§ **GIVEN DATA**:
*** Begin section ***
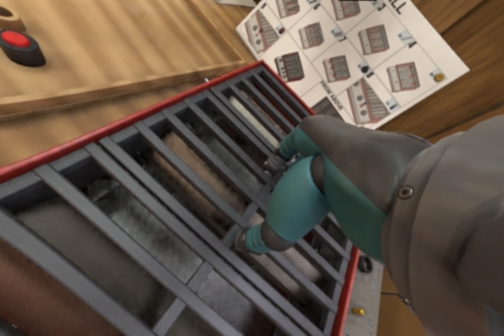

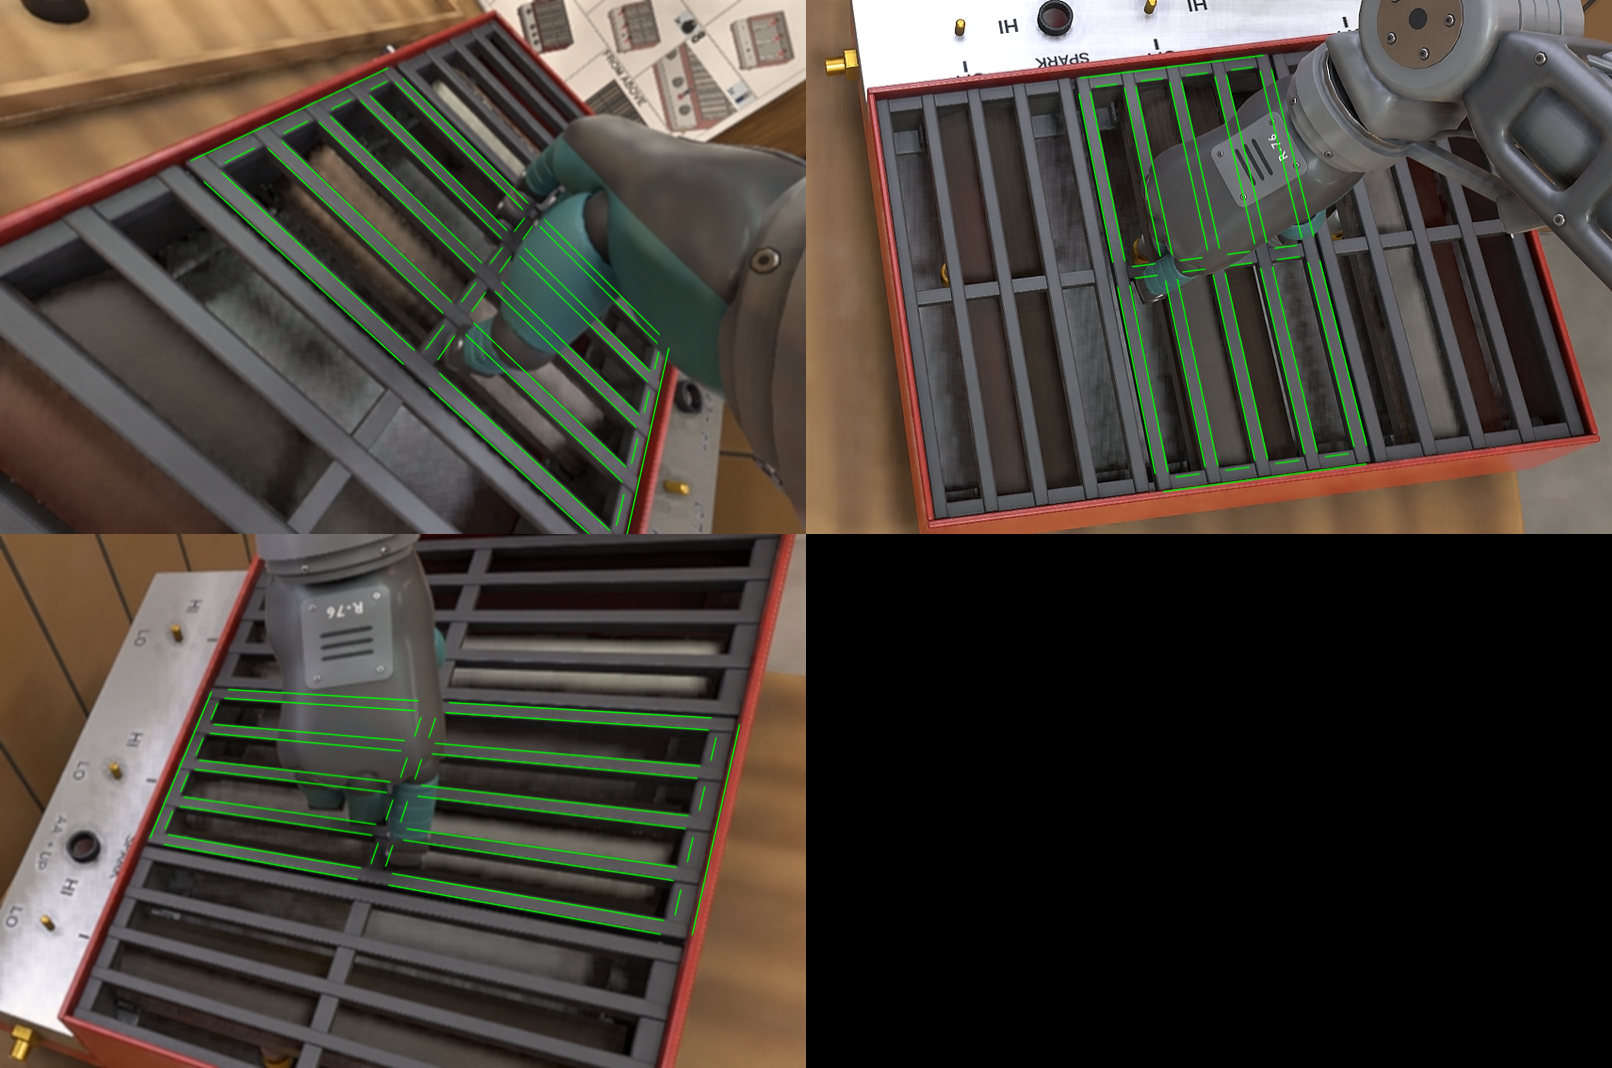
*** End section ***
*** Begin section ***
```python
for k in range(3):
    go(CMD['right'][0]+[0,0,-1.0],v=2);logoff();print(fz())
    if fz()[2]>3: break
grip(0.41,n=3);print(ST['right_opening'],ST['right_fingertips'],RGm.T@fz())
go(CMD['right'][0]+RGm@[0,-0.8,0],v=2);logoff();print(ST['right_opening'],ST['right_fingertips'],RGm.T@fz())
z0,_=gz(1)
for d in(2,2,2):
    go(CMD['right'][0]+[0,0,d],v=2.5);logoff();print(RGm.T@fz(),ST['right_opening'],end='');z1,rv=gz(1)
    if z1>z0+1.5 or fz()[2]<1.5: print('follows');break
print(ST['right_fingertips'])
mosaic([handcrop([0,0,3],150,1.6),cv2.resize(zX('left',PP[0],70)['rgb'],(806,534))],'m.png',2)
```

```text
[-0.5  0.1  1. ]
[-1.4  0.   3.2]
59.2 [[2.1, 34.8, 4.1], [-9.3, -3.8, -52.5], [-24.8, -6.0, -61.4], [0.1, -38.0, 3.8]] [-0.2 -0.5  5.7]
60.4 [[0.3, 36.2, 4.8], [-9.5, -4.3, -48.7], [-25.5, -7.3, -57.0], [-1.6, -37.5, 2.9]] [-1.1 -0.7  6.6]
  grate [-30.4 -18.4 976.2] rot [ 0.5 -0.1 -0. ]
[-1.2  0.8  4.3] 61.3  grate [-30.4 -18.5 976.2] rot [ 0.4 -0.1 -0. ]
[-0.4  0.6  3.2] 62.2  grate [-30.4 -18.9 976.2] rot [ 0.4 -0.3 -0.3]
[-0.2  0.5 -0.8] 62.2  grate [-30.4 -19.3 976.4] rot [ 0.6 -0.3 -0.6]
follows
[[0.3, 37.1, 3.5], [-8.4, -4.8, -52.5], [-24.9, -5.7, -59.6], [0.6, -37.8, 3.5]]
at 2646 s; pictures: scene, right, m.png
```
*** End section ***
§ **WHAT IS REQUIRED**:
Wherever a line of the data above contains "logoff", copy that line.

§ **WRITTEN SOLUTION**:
    go(CMD['right'][0]+[0,0,-1.0],v=2);logoff();print(fz())
go(CMD['right'][0]+RGm@[0,-0.8,0],v=2);logoff();print(ST['right_opening'],ST['right_fingertips'],RGm.T@fz())
    go(CMD['right'][0]+[0,0,d],v=2.5);logoff();print(RGm.T@fz(),ST['right_opening'],end='');z1,rv=gz(1)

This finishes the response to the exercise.